DJC Drug Development Consulting



Douglas Fuhrer is a strategic consultant for medical device, small molecule and biologic therapeutic programs and was a Director of Toxicology and Pharmacology in established Biotechnology companies. He has over fifteen years experience with hands-on applications including directing teams of scientists and technicians in CRO, Large Pharma and Biotech organizations. His training and experience also includes applied animal investigation skills as a study director of GLP toxicology and safety pharmacology studies. He has completed multiple successful INDs and non-clinical programs supporting clinical development and leading to strong regulatory submissions of preIND briefing packages, INDs, NDAs and global equivalents. He has advanced treatments in the therapeutic areas of anti-infectives, cancer, immune regulation, diabetes, CNS, prostate enlargement, and hepatitis C. Recently he provided critical support which led to the FDA advisory committee approval of an anti-fibrotic drug. He is also expert at writing risk assessment report in support of extractable leachable studies he received his Bachelor’s and Master’s of Science degrees in Biological Sciences from Northern Illinois University and his Ph.D. in Biochemistry from the University of Illinois at Urbana-Champaign. His academic work focused on signal transduction mechanisms and he is board certified in toxicology (DABT). Memberships he has include the Society of Toxicology, Safety Pharmacology Society, and American Association of Pharmaceutical Scientists. He is also a founder and manager of the LinkedIn Biopharma Interest Group (BIG).

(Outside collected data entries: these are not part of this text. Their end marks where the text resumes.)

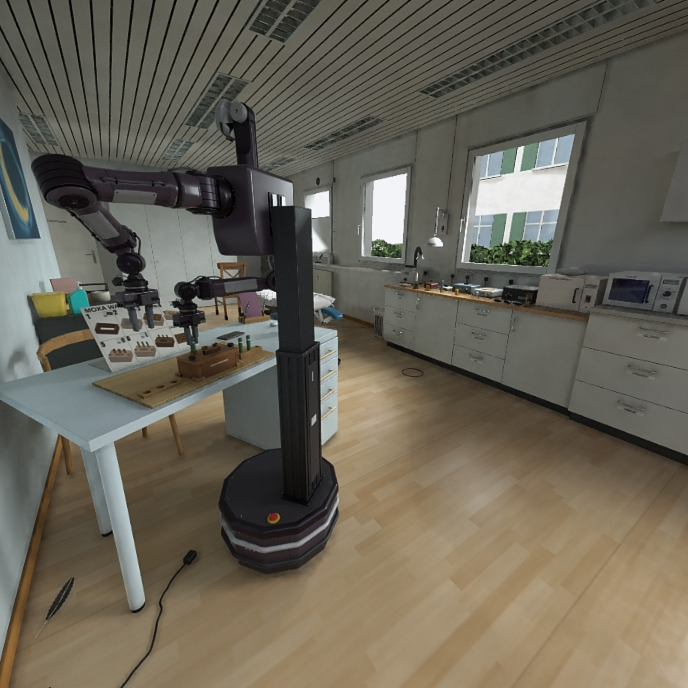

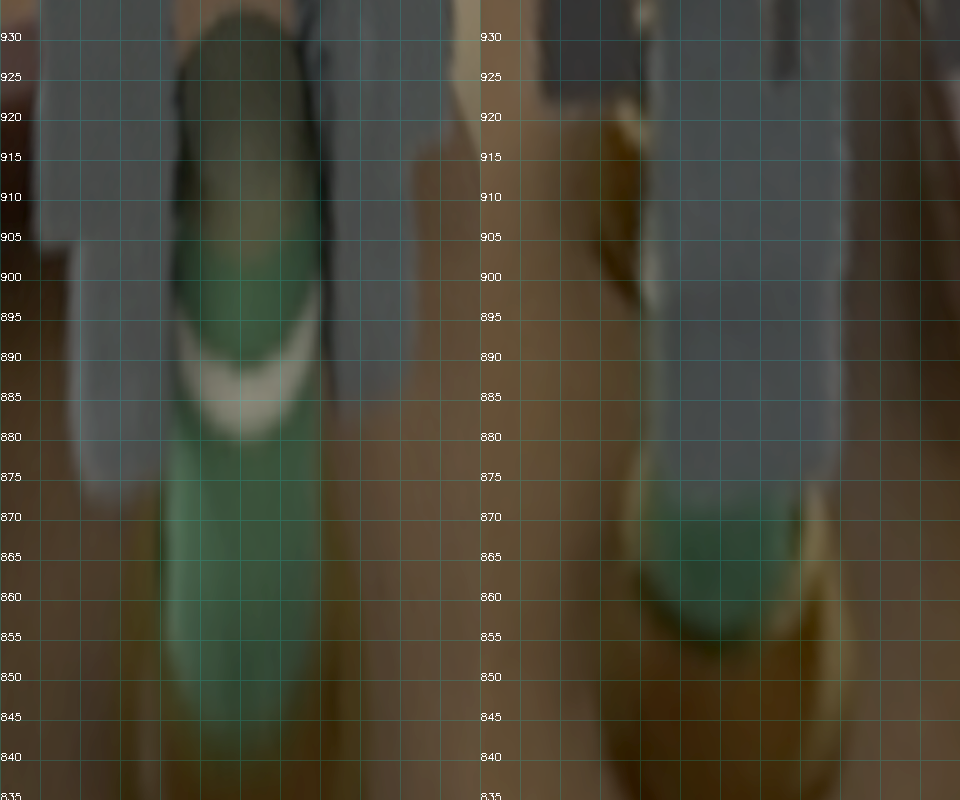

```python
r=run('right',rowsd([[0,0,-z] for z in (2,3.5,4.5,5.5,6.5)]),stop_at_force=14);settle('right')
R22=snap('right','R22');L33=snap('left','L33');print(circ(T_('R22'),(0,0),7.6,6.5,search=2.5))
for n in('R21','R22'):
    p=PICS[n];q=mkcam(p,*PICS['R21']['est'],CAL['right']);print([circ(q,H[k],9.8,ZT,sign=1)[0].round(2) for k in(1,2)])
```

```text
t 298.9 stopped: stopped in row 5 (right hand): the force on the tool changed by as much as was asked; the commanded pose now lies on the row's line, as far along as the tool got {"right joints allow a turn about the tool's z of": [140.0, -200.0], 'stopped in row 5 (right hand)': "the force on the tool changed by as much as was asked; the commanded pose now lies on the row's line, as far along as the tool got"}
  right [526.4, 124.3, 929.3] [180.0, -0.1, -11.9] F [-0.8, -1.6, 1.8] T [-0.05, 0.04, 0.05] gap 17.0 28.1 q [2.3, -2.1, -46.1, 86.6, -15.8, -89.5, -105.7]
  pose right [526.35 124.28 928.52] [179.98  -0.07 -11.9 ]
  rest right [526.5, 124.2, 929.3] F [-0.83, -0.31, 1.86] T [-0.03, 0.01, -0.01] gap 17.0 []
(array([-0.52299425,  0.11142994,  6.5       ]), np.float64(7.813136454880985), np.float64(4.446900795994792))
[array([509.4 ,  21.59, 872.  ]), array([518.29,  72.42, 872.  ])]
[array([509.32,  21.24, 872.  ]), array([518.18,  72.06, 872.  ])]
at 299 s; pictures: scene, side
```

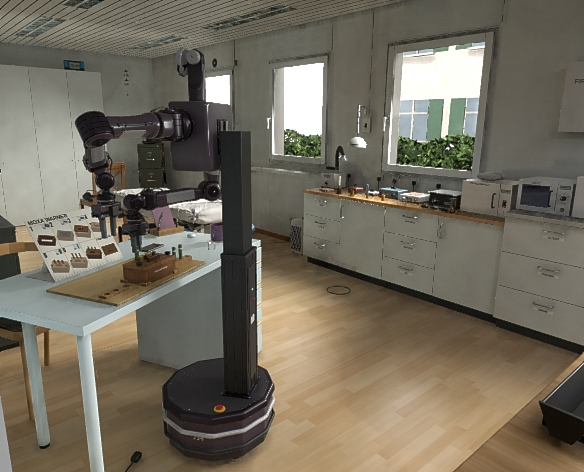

Intracellular components of signal of transduction are both therapeutic targets and targets of toxicity. The translation of a plethora of activating and inhibiting signals by a cell signals a cumulative response which can help bring a body back to reach cellular and systemic homeostasis. Understanding cellular specific mechanisms of signal transduction allows the development of target focused pharmaceuticals and avoidance of off-target responses. Predictive toxicity programs, in vitro assays and animal therapeutic models can only provide limited clinical efficacy and safety information. A harmonization of all available signaling information allows the dissection of pathways to identify targets of limited cross-talk to other critical signaling cascades. When in the process of regulatory safety assessment studies, by understanding cellular signal transduction unexpected, an optimized therapeutic index with an immaculate report is possible. The ability to understand and distinguish similarities and differences between toxicity species and the clinic is also central to this application, leading to quick first in man studies and clean clinical trials.